Meet Native America: Hon. Eric Robinson, Deputy Premier of Manitoba and Minister of Aboriginal and Northern Affairs

In the interview series Meet Native America, the Smithsonian National Museum of the American Indian invites tribal leaders, cultural figures, and other interesting and accomplished Native individuals to say a little about their lives and work. Together, their responses illustrate the diversity of the indigenous communities of the Western Hemisphere, as well as their shared concerns, and offer insights beyond what’s in the news to the ideas and experiences of Native people today. —Dennis Zotigh

Assembly of Manitoba Chiefs

Hon. Eric Robinson (right) and Chief Derek Nepinak (center), Grand Chief of the Manitoba Assembly of Chiefs, taking part in a rally to support the families of missing and murdered Indigenous women. Winnipeg, 2015. Deputy Premier Robinson played a key role in the Aboriginal Justice Inquiry of Manitoba and the creation of the Aboriginal Justice Implementation Commission.

Please introduce yourself with your name and title.

My name is Eric Robinson (Ka-Kee-Nee Konee Pewonee Okimow). My full title is the Honorable Eric Robinson, Deputy Premier of Manitoba and Minister of Aboriginal and Northern Affairs. I am the minister responsible for Manitoba HydroAboriginal Education, the Communities Economic Development Fund, and the East Side Road Authority. I also represent the constituency of Kewatinook in the Legislative Assembly of Manitoba. 

What First Nation are you affiliated with?

I am a member of the Cross Lake First Nation, also known as Pimicikamak Okimawin. 

What is a significant point in history from your First Nation that you would like to share? 

The 1875 Treaty Five agreement with Canada and several First Nations, including Cross Lake. 

How is your provincial government set up?  

The leader of the political party who wins the most seats in provincial elections becomes premier and forms the government. 

How are ministers chosen?

Ministers are chosen by the premier. 

Is there one political party that is more dominant than the others in your province? Do elected officials vote along party lines? 

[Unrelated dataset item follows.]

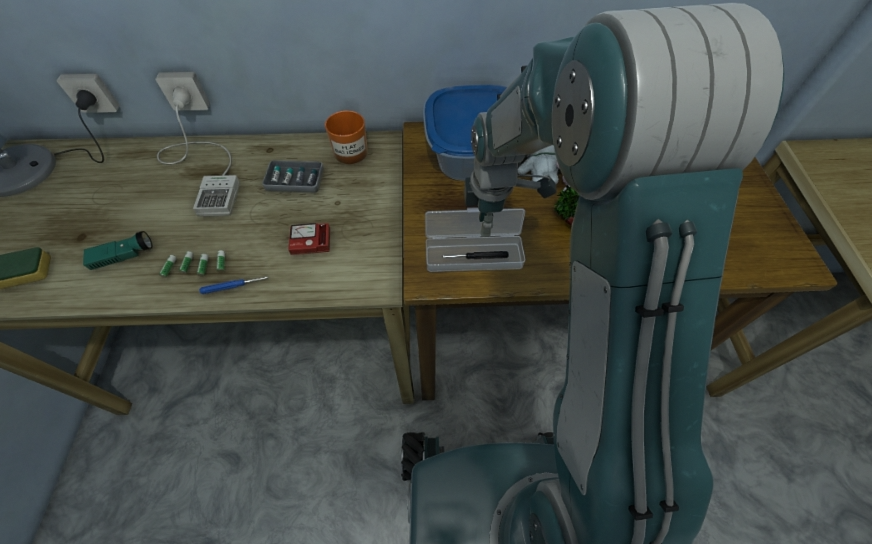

The New Democratic Party is the dominant party in Manitoba and is currently in its fourth term of government since 1999. On most issues voting is on party lines. 

Are there any other Natives who are elected leaders in your province?

Amanda Lathlin, member for The Pas, is the first treaty woman elected to the Manitoba legislature. She is a member of the Opaskwayak Cree Nation. Ministers Kevin Chief and Greg Dewar are Metis members of the legislature. 

How many bands are in Manitoba? Do you meet with the Native people of your province? 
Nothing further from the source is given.